Também em 2012, o MMA formou grupo de trabalho que envolve vários  os ministérios da saúde, da educação, secretarias de direitos humanos e do consumidor, para coordenar ações e articula-las(ver a matéria Em busca de uma infância mais sustentável em O Globo, 25-11-2012).

Juristas e políticos debatem a necessidade do Congresso regular a publicidade voltada para as crianças. A Constituição Federal, no Art. 227 postula que “É dever da família, da sociedade e do Estado assegurar à criança e ao adolescente, com absoluta prioridade, o direito à vida, à saúde, à alimentação, à educação, ao lazer, à profissionalização, à cultura, à dignidade, ao respeito, à liberdade e à convivência familiar e comunitária, além de colocá-los a salvo de toda forma de negligência, discriminação, exploração, violência, crueldade e opressão (…)” O Código de Defesa do consumidor proíbe toda publicidade enganosa ou abusiva e diz que “É abusiva, dentre outras, a publicidade discriminatória de qualquer natureza, a que incite à violência, explore o medo ou a superstição, se aproveite da deficiência de julgamento e experiência da criança, desrespeite valores ambientais.”  Recentemente o Congresso discutiu projeto de lei que proíbe a vinculação de brindes à venda de alimentos, para evitar essa manipulação comercial das consciências das crianças.

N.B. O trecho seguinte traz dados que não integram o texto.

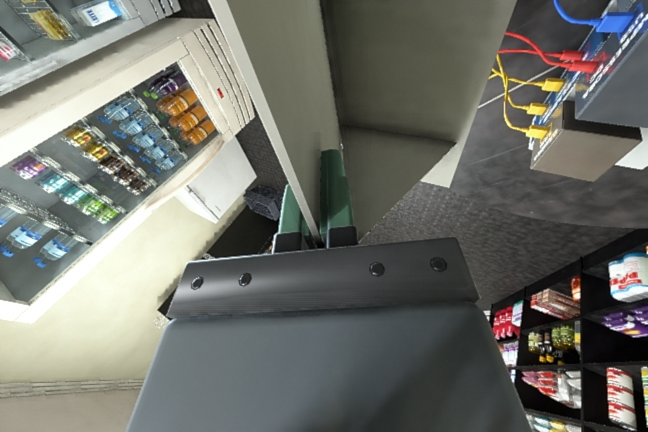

Os congressistas têm o poder e a atribuição de elaborar leis que regulem ou coíbam a propaganda abusiva, e são alvo dos lobbies das indústrias no sentido de neutralizar tais iniciativas.

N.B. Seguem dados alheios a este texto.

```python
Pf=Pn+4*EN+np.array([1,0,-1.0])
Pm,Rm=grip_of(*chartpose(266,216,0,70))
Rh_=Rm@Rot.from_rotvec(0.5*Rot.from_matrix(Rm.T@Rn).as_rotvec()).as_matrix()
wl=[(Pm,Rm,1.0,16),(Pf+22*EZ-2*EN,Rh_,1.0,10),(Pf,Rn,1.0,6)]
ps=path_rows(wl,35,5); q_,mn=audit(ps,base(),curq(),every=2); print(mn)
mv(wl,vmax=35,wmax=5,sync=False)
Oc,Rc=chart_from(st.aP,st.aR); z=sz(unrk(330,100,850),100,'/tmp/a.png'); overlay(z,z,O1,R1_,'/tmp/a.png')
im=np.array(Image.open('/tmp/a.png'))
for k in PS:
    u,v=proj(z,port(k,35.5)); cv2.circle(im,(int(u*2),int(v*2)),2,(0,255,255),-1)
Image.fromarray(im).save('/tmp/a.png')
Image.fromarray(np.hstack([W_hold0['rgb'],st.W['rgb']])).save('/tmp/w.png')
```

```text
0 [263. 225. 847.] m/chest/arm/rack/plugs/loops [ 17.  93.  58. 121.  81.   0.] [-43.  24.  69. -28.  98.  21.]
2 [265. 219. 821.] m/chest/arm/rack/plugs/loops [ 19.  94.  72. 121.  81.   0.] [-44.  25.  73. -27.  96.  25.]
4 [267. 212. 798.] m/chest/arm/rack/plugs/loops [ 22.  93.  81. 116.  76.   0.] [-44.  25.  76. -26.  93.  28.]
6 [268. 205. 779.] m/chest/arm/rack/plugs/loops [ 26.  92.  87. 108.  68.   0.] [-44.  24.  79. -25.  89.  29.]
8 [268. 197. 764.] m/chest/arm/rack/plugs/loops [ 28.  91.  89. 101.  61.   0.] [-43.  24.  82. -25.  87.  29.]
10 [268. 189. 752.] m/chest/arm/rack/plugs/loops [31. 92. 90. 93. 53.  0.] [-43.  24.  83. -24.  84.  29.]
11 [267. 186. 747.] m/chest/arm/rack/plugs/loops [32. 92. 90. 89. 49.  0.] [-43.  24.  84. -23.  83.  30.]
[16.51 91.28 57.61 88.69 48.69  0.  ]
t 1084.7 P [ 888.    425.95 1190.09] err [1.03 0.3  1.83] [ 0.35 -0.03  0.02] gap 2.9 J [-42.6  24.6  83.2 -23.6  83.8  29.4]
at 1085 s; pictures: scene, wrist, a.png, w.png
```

Sobre a regulação, uma publicitária me escreveu a seguinte mensagem: “Eu achava que a proibição da publicidade infantil era um caminho simplista demais, já que o problema está também no conteúdo dos programas infantis, que são largamente consumidos nos lares brasileiros sem acompanhamento dos pais ou responsáveis. Mas depois que passei férias na casa de uma amiga, mudei de ideia. Essa amiga e o marido sempre proibiram os três filhos de assistirem TV. A TV na casa deles só é ligada para a família assistir filmes/DVD. Fiquei muito impressionada com as coisas que vi naquela casa: pais e filhos integrados e participativos, crianças felizes, calmas, de hábitos saudáveis, sem nenhum consumismo, com uma estrutura intelectual sólida, enfim, com uma moral que lhes valerá para o resto da vida”. Em vários países, tais como a Suécia, a Inglaterra, os Estados Unidos, o Canadá, a Noruega, a Irlanda, a Dinamarca, a Holanda, a Bélgica, a Áustria, Portugal e Luxemburgo, há legislação que regula o tema. Ela comenta sobre isso: “Para essas sociedades, eleger uma programação televisiva livre de conteúdos publicitários direcionados a crianças/adolescentes é uma opção por colocar os direitos dessas crianças acima de outros interesses. É tratá-las como pessoas em processo de desenvolvimento, e não como consumidores. É fortalecer as famílias, ampliando seu poder de escolha ao eliminar a influência da publicidade no diálogo com os filhos. É fazer valer a máxima de que crianças e adolescentes são prioridade absoluta. E foi exatamente isso que senti com eles, as crianças são realmente crianças, o adolescente é realmente adolescente e os pais são realmente maduros”.

Empresas e organizações podem atuar com responsabilidade e ética, dirigindo apelos de consumo aos pais e não às crianças, e o estado deve atuar na regulação.  Assim, por exemplo, pode-se contrapor à publicidade comercial que exacerba desejos de consumo, outras forças, que neutralizem e minimizem os impulsos em direção a esse tipo de desejo, que pressiona a natureza. Da mesma forma como o marketing e a publicidade atuam sobre o inconsciente e excitam o desejo de consumo, também poderiam, caso houvesse consciência, vontade e impulso coletivos, promover o desejo por saúde ambiental, bem como a redução da demanda por bens cujo processo de produção é destrutivo, degradador, poluidor, emissor de gases de efeito estufa.  A ecologização da publicidade é um dos caminhos para se ecologizar as consciências.

*  Maurício Andrés Ribeiro é autor de Ecologizar e de Tesouros da Índia para a civilização sustentável.